In a preferred embodiment of this invention an element containing a layer of a photosensitive, disproportionatable compound of a metal in a low equivalent oxidation state is imagewise exposed to actinic radiation to form therein an imagewise distribution of nuclei which accelerate the further disproportionation of the metal compound upon treatment with a suitable developer liquid. Since the nuclei formed on photoexposure are generally short-lived species, and re-combine with other products of photoexposure to reform the original metal compound shortly after removal of the exposing radiation, it is often necessary, and is generally preferred, to expose the metal compound in contact with the developer or processing liquid. This permits the disproportionation reaction to proceed to a sufficient extent to make negligible the destruction of some nuclei through re-combination with other photoreaction products.

Photosensitive elements of the present invention are sensitive to ultraviolet and visible radiation, and certain of them are sensitive to x-radiation. Light sources. rich in such radiation should be employed in exposing the photosensitive elements.
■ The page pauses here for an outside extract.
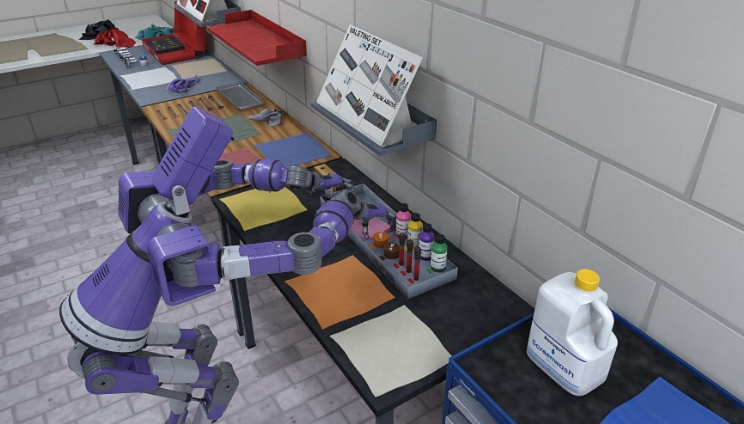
Suitable exposure sources include tungsten lamps, xenon lamps, carbon arc lamps, quartz iodide lamps, and the like. Exposure times of from several seconds to several minutes or longer are generally sufficient to give a developable latent image. Generally, when the element is exposed in contact with the developer or processing liquid, shorter exposure times are employed than when the element is contacted with the developer or processing liquid subsequent to exposure. Exposure times as short as a fraction of a second can give a developable latent image when the element is exposed in contact with the developer liquid.

The exposed element is developed by contacting it with the developer or processing liquid, for example, by dipping it in a bath of the processing liquid or by wetting the surface of the element with the processing liquid, such as by spraying. Moist air and other vapors can be employed to provide the processing liquid. The time of development can vary from several seconds to several minutes or longer and will depend upon such factors as the particular metal compound and particular developer being employed, the concentration of the developer liquid, the amount of exposure which the metal compound has received, etc. Development should be terminated before a significant amount of metal compound in non-exposed areas starts to disproportionate. Where the element is exposed in contact with the developer liquid, exposure can be stopped before development of an image is completed.

With certain of the metal compounds and certain of the developers of this invention, the action of the developer upon the unexposed metal compound results in a phenomenon termed passivation whereby the photosensitivity of the unexposed metal compound is reduced. It should be mentioned that with such combinations of metal compound and developer, when exposure is performed in the presence of a developer, it should take place shortly after the element is contacted with the developer so as to avoid increasing exposure as a result of the decrease in photosensitivity. With other combinations of metal compound and developer fixing is necessary if a permanent metal image is desired. This can be accomplished by removing residual metal compound from the element, by converting the unexposed metal compound to a stable non-photosensitive compound, or by transferring material from either exposed or unexposed areas of the element to a receiving sheet whereat it is reduced to form a metal pattern.

There follows a description of particular embodiments of the present invention. These embodiments are exemplary of photosensitive systems which can be utilized in photographic reproduction employing the present invention.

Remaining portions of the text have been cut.